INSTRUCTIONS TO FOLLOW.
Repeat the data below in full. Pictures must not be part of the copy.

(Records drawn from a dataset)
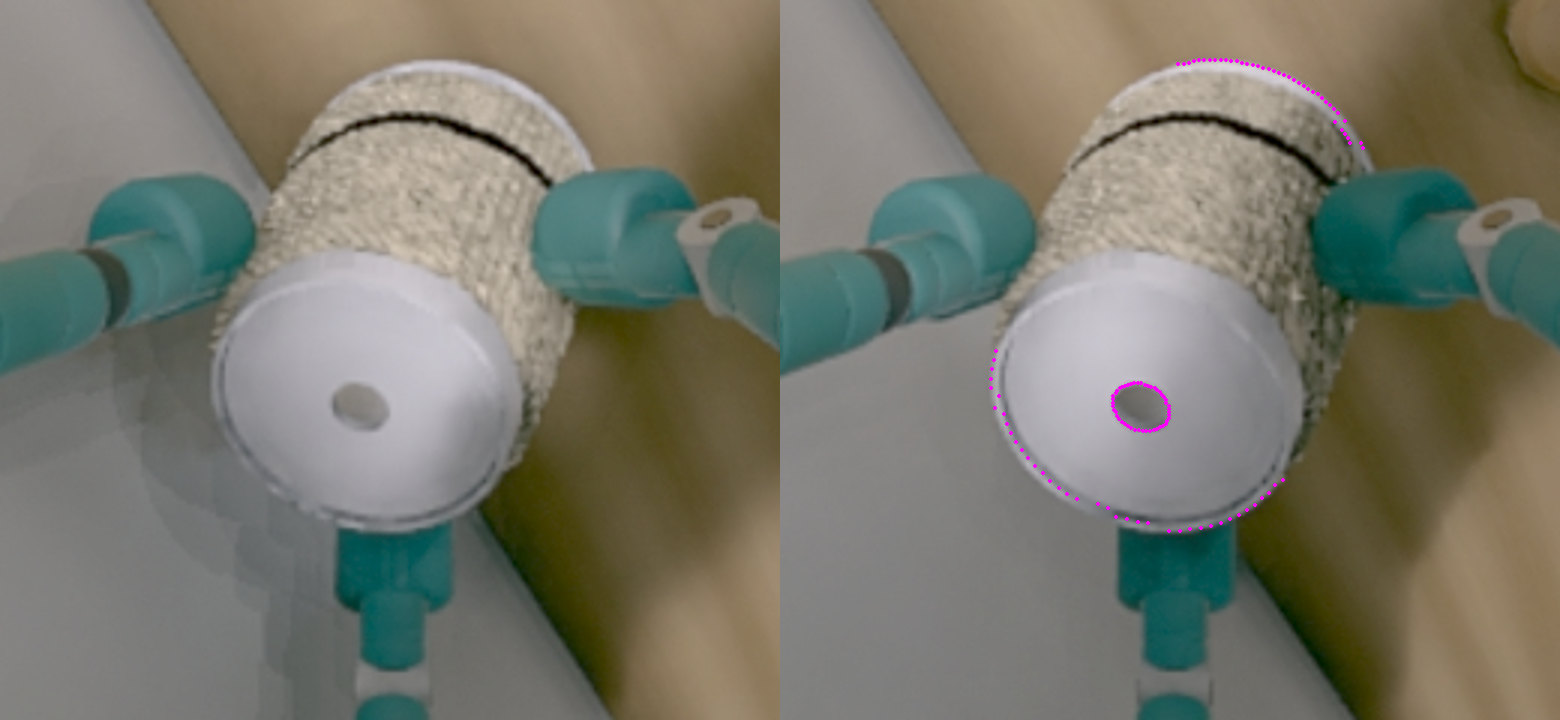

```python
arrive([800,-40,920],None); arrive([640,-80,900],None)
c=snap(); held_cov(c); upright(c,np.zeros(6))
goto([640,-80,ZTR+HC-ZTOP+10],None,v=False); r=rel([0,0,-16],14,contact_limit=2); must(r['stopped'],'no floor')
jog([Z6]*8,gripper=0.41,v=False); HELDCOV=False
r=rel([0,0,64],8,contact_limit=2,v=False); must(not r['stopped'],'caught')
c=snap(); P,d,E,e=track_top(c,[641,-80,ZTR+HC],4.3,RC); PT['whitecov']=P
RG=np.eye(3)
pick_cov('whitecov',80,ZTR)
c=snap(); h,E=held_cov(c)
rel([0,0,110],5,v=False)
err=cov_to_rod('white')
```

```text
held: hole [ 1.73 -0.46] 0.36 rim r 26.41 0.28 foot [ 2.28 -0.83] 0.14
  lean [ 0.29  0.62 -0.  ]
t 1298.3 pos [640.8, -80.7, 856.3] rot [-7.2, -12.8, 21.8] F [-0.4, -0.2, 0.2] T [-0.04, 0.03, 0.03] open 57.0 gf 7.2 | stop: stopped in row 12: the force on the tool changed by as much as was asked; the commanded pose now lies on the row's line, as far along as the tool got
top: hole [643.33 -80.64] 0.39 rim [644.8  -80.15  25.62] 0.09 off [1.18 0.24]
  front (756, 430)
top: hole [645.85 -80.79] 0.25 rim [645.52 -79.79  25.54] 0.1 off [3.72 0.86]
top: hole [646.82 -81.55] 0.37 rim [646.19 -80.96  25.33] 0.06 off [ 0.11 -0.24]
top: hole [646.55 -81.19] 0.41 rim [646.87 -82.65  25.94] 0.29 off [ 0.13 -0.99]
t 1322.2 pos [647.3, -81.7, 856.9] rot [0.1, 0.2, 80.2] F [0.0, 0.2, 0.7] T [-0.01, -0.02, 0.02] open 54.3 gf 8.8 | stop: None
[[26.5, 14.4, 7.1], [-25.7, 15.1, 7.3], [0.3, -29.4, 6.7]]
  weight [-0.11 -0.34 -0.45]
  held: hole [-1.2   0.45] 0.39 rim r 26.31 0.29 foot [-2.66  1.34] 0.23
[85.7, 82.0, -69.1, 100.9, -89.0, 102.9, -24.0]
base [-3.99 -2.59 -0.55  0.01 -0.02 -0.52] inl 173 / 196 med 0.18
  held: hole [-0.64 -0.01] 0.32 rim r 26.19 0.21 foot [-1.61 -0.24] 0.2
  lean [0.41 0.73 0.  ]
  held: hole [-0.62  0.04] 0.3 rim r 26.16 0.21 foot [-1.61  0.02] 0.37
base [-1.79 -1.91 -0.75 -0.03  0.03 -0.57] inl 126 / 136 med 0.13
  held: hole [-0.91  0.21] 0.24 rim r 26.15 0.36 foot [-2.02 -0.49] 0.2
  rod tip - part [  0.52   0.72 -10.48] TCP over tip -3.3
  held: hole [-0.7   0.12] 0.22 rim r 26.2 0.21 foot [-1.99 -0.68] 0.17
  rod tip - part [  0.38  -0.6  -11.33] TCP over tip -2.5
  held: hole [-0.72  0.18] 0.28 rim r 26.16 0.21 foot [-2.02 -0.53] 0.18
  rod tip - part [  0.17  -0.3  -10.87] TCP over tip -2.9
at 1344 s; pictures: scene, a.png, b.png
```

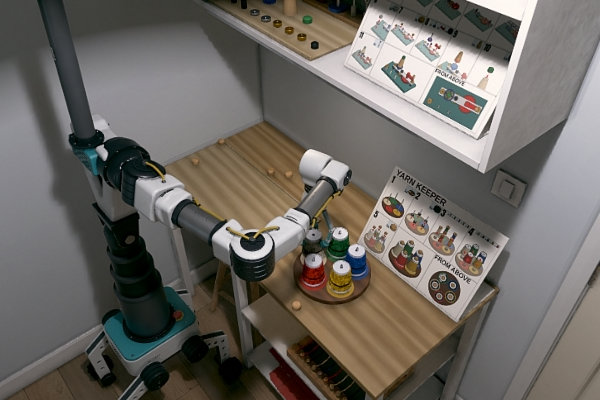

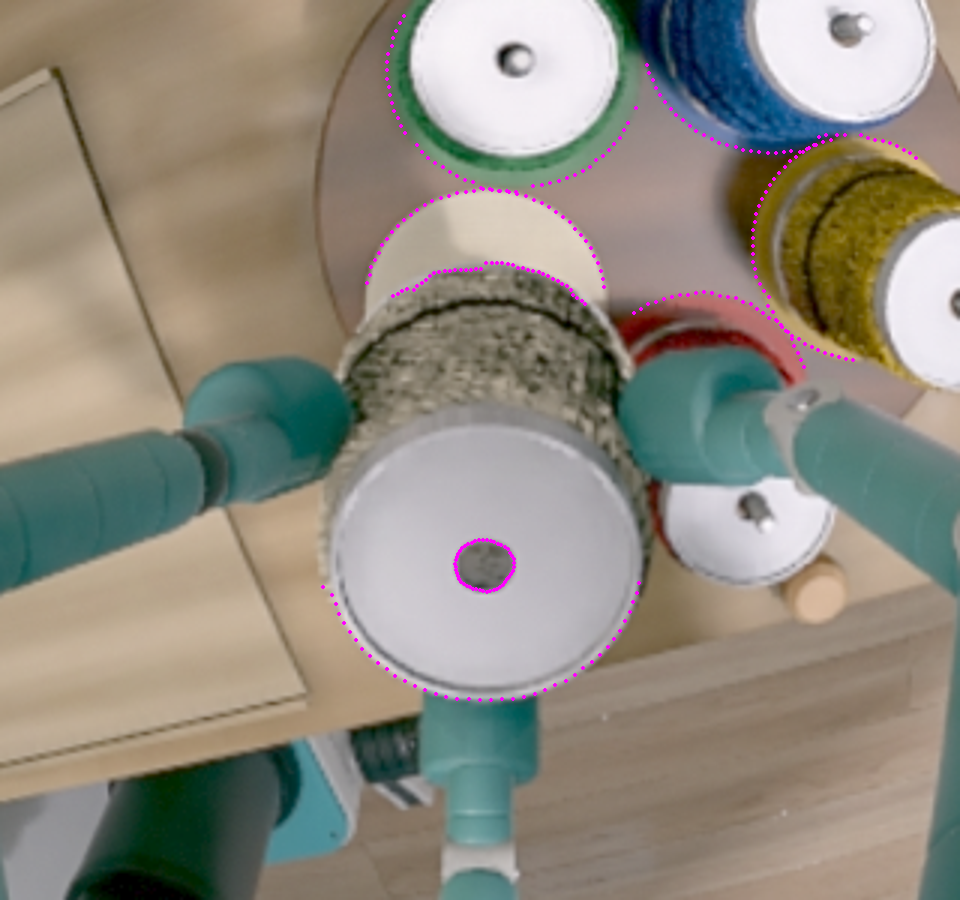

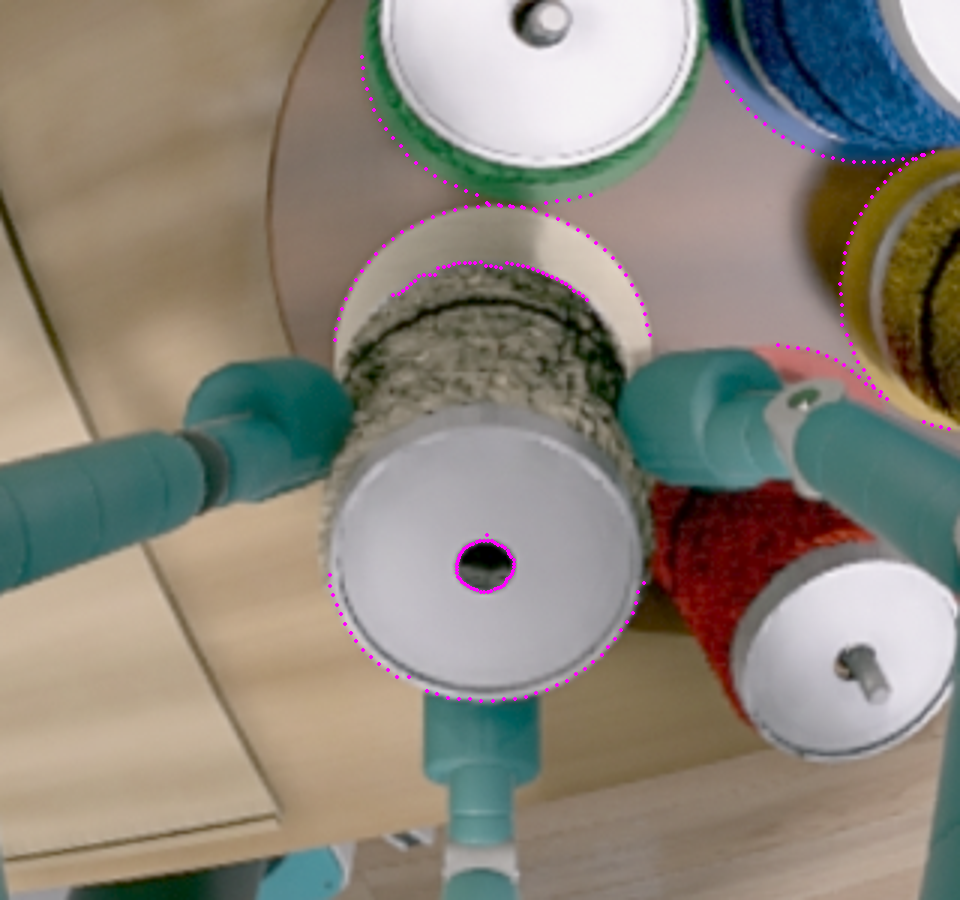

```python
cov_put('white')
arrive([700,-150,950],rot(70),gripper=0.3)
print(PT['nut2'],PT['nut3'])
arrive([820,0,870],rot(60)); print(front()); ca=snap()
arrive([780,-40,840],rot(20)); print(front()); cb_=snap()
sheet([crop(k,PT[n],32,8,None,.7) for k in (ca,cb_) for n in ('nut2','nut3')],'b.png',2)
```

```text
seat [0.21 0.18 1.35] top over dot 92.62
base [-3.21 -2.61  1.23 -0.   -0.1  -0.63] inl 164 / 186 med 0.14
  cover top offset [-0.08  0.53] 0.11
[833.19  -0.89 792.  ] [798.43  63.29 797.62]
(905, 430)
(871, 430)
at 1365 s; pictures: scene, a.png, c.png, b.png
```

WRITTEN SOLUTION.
```python
arrive([800,-40,920],None); arrive([640,-80,900],None)
c=snap(); held_cov(c); upright(c,np.zeros(6))
goto([640,-80,ZTR+HC-ZTOP+10],None,v=False); r=rel([0,0,-16],14,contact_limit=2); must(r['stopped'],'no floor')
jog([Z6]*8,gripper=0.41,v=False); HELDCOV=False
r=rel([0,0,64],8,contact_limit=2,v=False); must(not r['stopped'],'caught')
c=snap(); P,d,E,e=track_top(c,[641,-80,ZTR+HC],4.3,RC); PT['whitecov']=P
RG=np.eye(3)
pick_cov('whitecov',80,ZTR)
c=snap(); h,E=held_cov(c)
rel([0,0,110],5,v=False)
err=cov_to_rod('white')
```

```text
held: hole [ 1.73 -0.46] 0.36 rim r 26.41 0.28 foot [ 2.28 -0.83] 0.14
  lean [ 0.29  0.62 -0.  ]
t 1298.3 pos [640.8, -80.7, 856.3] rot [-7.2, -12.8, 21.8] F [-0.4, -0.2, 0.2] T [-0.04, 0.03, 0.03] open 57.0 gf 7.2 | stop: stopped in row 12: the force on the tool changed by as much as was asked; the commanded pose now lies on the row's line, as far along as the tool got
top: hole [643.33 -80.64] 0.39 rim [644.8  -80.15  25.62] 0.09 off [1.18 0.24]
  front (756, 430)
top: hole [645.85 -80.79] 0.25 rim [645.52 -79.79  25.54] 0.1 off [3.72 0.86]
top: hole [646.82 -81.55] 0.37 rim [646.19 -80.96  25.33] 0.06 off [ 0.11 -0.24]
top: hole [646.55 -81.19] 0.41 rim [646.87 -82.65  25.94] 0.29 off [ 0.13 -0.99]
t 1322.2 pos [647.3, -81.7, 856.9] rot [0.1, 0.2, 80.2] F [0.0, 0.2, 0.7] T [-0.01, -0.02, 0.02] open 54.3 gf 8.8 | stop: None
[[26.5, 14.4, 7.1], [-25.7, 15.1, 7.3], [0.3, -29.4, 6.7]]
  weight [-0.11 -0.34 -0.45]
  held: hole [-1.2   0.45] 0.39 rim r 26.31 0.29 foot [-2.66  1.34] 0.23
[85.7, 82.0, -69.1, 100.9, -89.0, 102.9, -24.0]
base [-3.99 -2.59 -0.55  0.01 -0.02 -0.52] inl 173 / 196 med 0.18
  held: hole [-0.64 -0.01] 0.32 rim r 26.19 0.21 foot [-1.61 -0.24] 0.2
  lean [0.41 0.73 0.  ]
  held: hole [-0.62  0.04] 0.3 rim r 26.16 0.21 foot [-1.61  0.02] 0.37
base [-1.79 -1.91 -0.75 -0.03  0.03 -0.57] inl 126 / 136 med 0.13
  held: hole [-0.91  0.21] 0.24 rim r 26.15 0.36 foot [-2.02 -0.49] 0.2
  rod tip - part [  0.52   0.72 -10.48] TCP over tip -3.3
  held: hole [-0.7   0.12] 0.22 rim r 26.2 0.21 foot [-1.99 -0.68] 0.17
  rod tip - part [  0.38  -0.6  -11.33] TCP over tip -2.5
  held: hole [-0.72  0.18] 0.28 rim r 26.16 0.21 foot [-2.02 -0.53] 0.18
  rod tip - part [  0.17  -0.3  -10.87] TCP over tip -2.9
at 1344 s; pictures: scene, a.png, b.png
```




```python
cov_put('white')
arrive([700,-150,950],rot(70),gripper=0.3)
print(PT['nut2'],PT['nut3'])
arrive([820,0,870],rot(60)); print(front()); ca=snap()
arrive([780,-40,840],rot(20)); print(front()); cb_=snap()
sheet([crop(k,PT[n],32,8,None,.7) for k in (ca,cb_) for n in ('nut2','nut3')],'b.png',2)
```

```text
seat [0.21 0.18 1.35] top over dot 92.62
base [-3.21 -2.61  1.23 -0.   -0.1  -0.63] inl 164 / 186 med 0.14
  cover top offset [-0.08  0.53] 0.11
[833.19  -0.89 792.  ] [798.43  63.29 797.62]
(905, 430)
(871, 430)
at 1365 s; pictures: scene, a.png, c.png, b.png
```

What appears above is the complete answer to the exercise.